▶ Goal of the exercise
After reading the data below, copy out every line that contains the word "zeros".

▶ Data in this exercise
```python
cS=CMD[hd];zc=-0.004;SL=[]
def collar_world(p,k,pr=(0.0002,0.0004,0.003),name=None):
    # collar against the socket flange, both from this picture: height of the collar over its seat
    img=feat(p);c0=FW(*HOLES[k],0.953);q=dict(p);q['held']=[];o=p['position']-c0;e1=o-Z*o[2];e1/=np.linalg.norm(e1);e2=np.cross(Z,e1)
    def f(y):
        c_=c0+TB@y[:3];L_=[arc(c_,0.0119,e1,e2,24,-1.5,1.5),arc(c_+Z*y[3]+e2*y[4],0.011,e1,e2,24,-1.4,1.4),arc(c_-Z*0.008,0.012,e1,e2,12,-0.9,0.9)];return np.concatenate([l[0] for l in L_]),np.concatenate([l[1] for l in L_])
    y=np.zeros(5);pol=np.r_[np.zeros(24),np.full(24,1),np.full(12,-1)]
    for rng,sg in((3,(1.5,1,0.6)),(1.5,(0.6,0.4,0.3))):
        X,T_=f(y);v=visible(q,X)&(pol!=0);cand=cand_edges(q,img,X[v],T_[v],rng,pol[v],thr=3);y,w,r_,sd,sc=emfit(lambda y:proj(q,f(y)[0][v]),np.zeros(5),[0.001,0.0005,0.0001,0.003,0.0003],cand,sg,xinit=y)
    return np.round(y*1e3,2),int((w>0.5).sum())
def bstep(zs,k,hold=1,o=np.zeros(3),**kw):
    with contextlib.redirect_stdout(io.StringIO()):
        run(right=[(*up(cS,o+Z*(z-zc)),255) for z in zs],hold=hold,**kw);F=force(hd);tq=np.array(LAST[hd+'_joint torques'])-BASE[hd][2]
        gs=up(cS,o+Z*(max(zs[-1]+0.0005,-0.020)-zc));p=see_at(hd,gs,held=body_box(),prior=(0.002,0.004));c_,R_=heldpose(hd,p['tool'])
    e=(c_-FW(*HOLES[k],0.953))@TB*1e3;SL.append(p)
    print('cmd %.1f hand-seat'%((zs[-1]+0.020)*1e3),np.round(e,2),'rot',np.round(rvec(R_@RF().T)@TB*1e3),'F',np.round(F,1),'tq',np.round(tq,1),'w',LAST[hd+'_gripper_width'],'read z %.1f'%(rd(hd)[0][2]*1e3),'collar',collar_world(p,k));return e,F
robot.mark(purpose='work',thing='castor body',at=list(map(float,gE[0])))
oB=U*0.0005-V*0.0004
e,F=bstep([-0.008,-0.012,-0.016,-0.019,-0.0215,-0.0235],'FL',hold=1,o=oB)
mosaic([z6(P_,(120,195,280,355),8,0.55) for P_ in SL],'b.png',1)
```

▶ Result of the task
    y=np.zeros(5);pol=np.r_[np.zeros(24),np.full(24,1),np.full(12,-1)]
        X,T_=f(y);v=visible(q,X)&(pol!=0);cand=cand_edges(q,img,X[v],T_[v],rng,pol[v],thr=3);y,w,r_,sd,sc=emfit(lambda y:proj(q,f(y)[0][v]),np.zeros(5),[0.001,0.0005,0.0001,0.003,0.0003],cand,sg,xinit=y)
def bstep(zs,k,hold=1,o=np.zeros(3),**kw):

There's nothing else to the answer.